- Born: 26 September 1969 (age 56)
- Occupation: Peace researcher

= Inger Skjelsbæk =

Gender studies scholar

Inger Skjelsbæk (born 26 September 1969 in Oslo, Norway) is a Norwegian gender studies scholar, who is professor of gender studies at the Centre for Gender Research in Oslo. She was an associate professor at the Department of Psychology at the University of Oslo between 2015 and 2019. Skjelsbæk is also a research professor at the Peace Research Institute Oslo and served as the institute's deputy director from 2009 to 2015.

== Academic background ==
Skjelsbæk studied English, French, psychology and statistics, and earned a cand.mag. degree at the University of Oslo in 1993 and a cand.polit. degree in social psychology at the then-University of Trondheim in 1996; Her thesis was titled Women and War: A Qualitative Study of the Construction of Femininity in the Wars in the Former Yugoslavia, El Salvador and Vietnam.

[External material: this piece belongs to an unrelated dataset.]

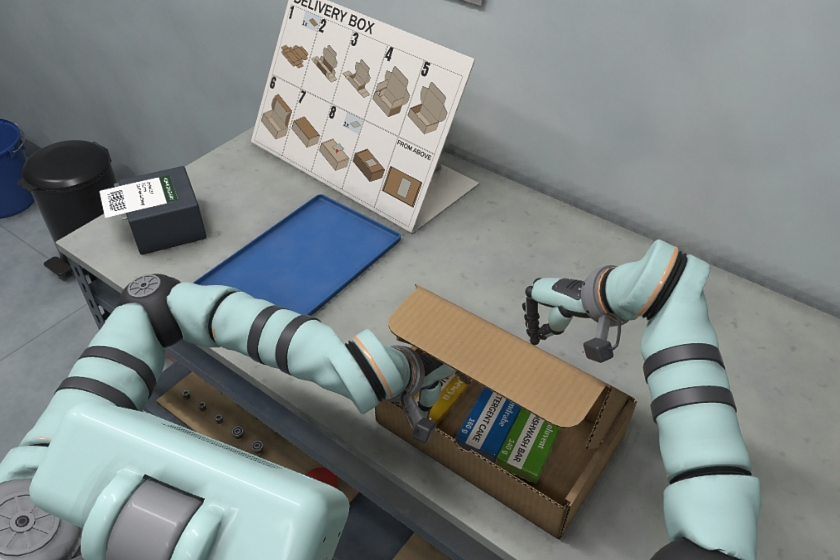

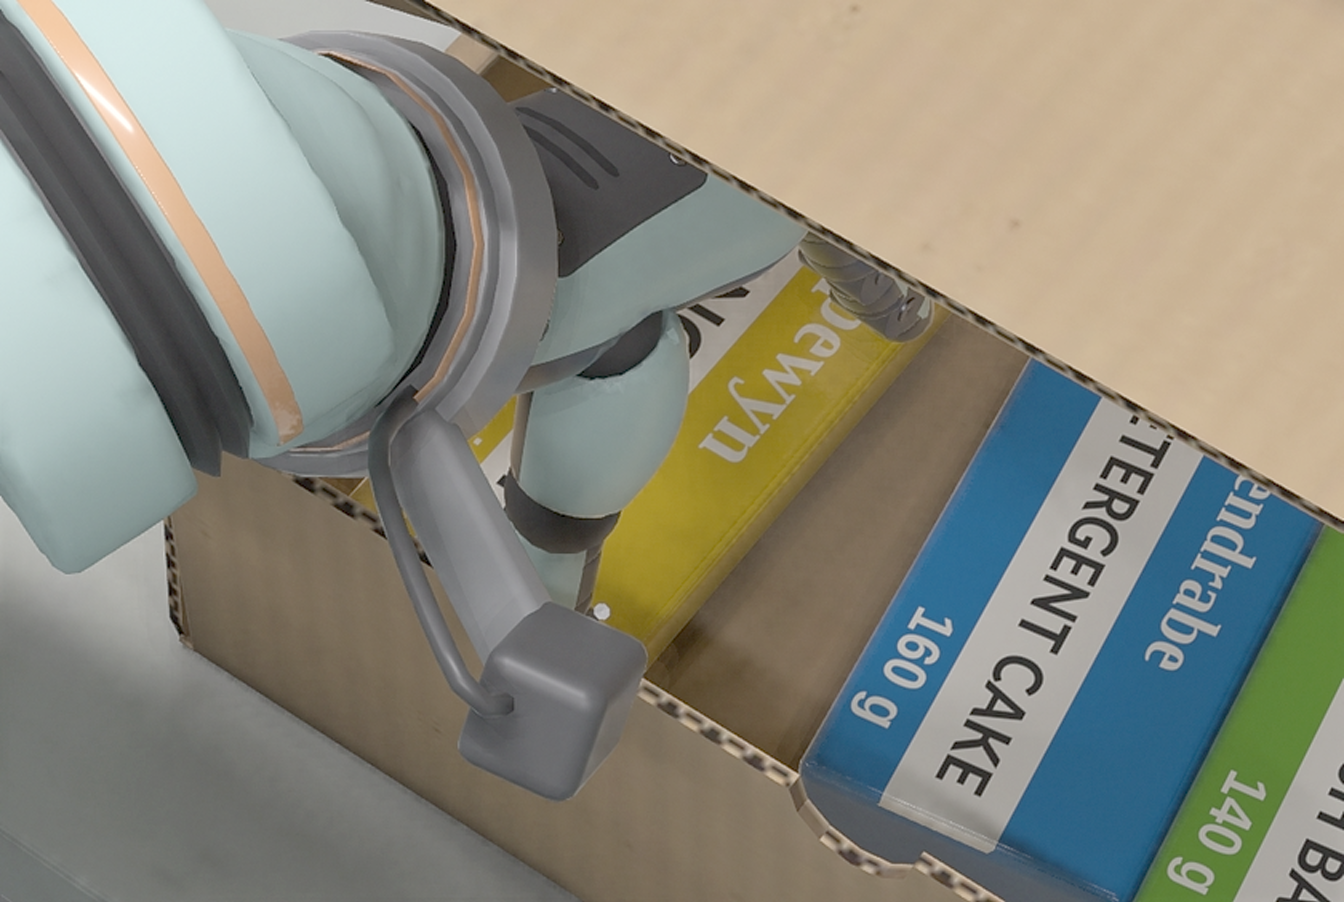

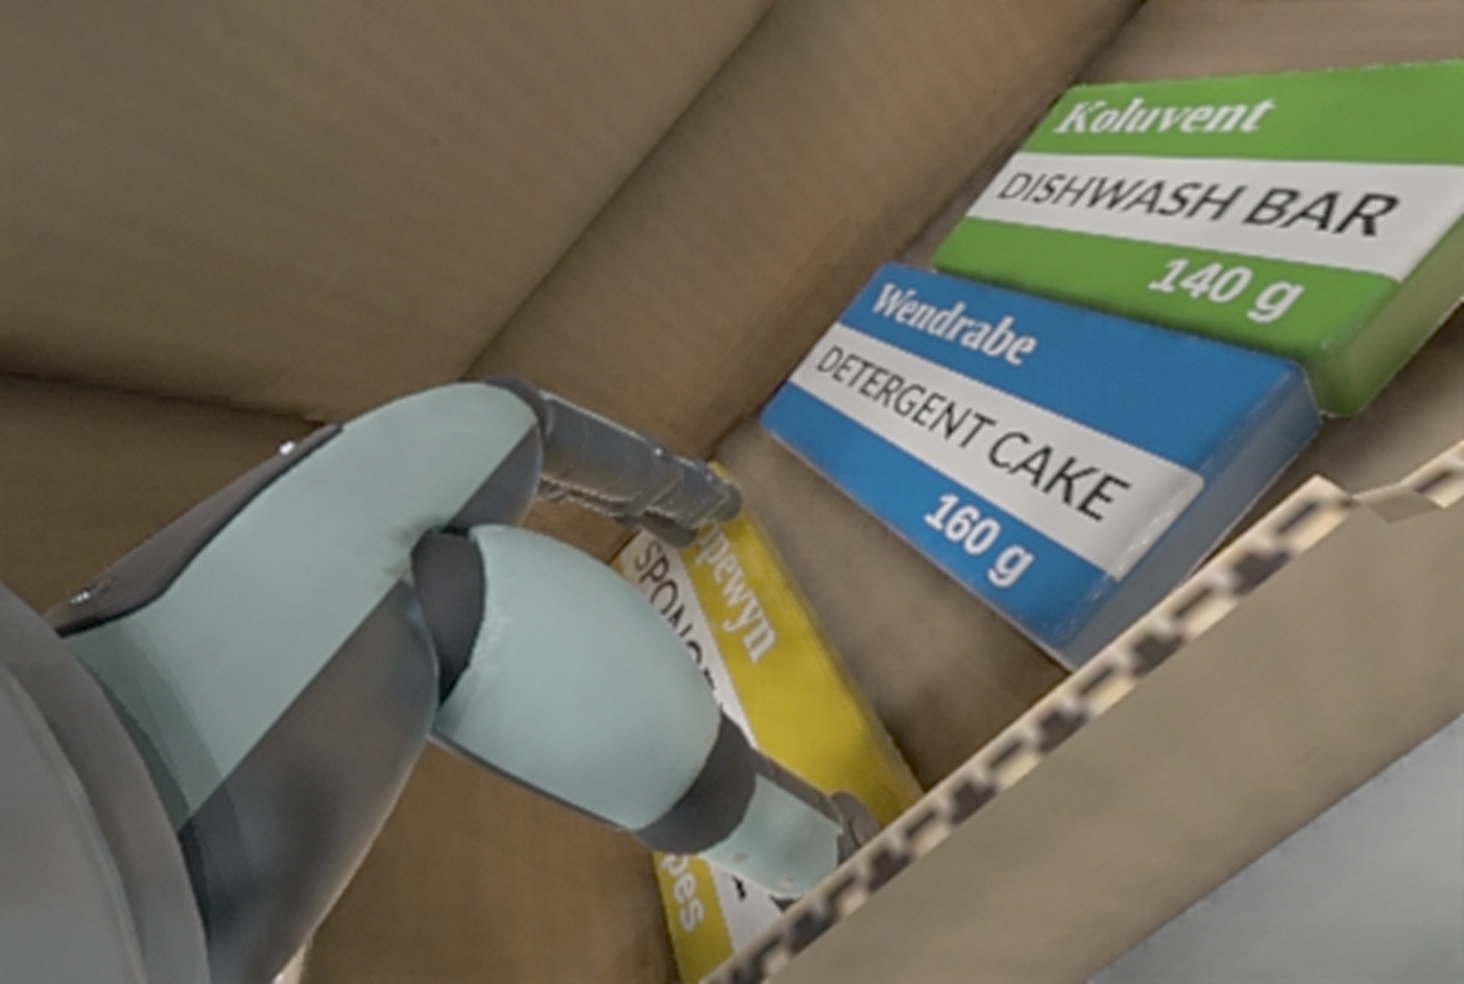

In 2007 she earned her dr.polit. (corresponding to Ph.D.) at the same university, then renamed the Norwegian University of Science and Technology. Her dissertation was titled Sexual Violence In Time of War: Sexuality, Ethnicity and Gender Diversity in the War in Bosnia-Herzegovina. She is a visiting senior fellow at the Centre for Women, Peace and Security at the London School of Economics.

== Research ==
Skjelsbæk has been a researcher at the Peace Research Institute Oslo since 1996. Her fieldwork has mainly been in Bosnia-Herzegovina. Skjelsbæk has published articles in several academic journals, and is a member of the editorial board of International Feminist Journal of Politics. She has edited two books and contributed book chapters to several edited volumes. In addition, Skjelsbæk is the author of numerous research and policy oriented reports and has been an active lecturer and commentator. In 2011 and 2012 she is a guest researcher at the Human Rights Center at the University of California, Berkeley.

==Other activities==
In 2017 she became a second deputy member of the Norwegian Nobel Committee, but has never met in the committee.

== Selected bibliography ==
- The Political Psychology of War Rape: Studies from Bosnia-Herzegovina. London: Routledge (2011)
- Kjønn, Krig, Konflikt Skjeie, Hege; Inger Skjelsbæk & Torunn Tryggestad, (Red.) Oslo: Pax Forlag (2008)
- Gender, Peace and Conflict. Skjelsbæk, Inger & Dan Smith (2001) London: SAGE Publications.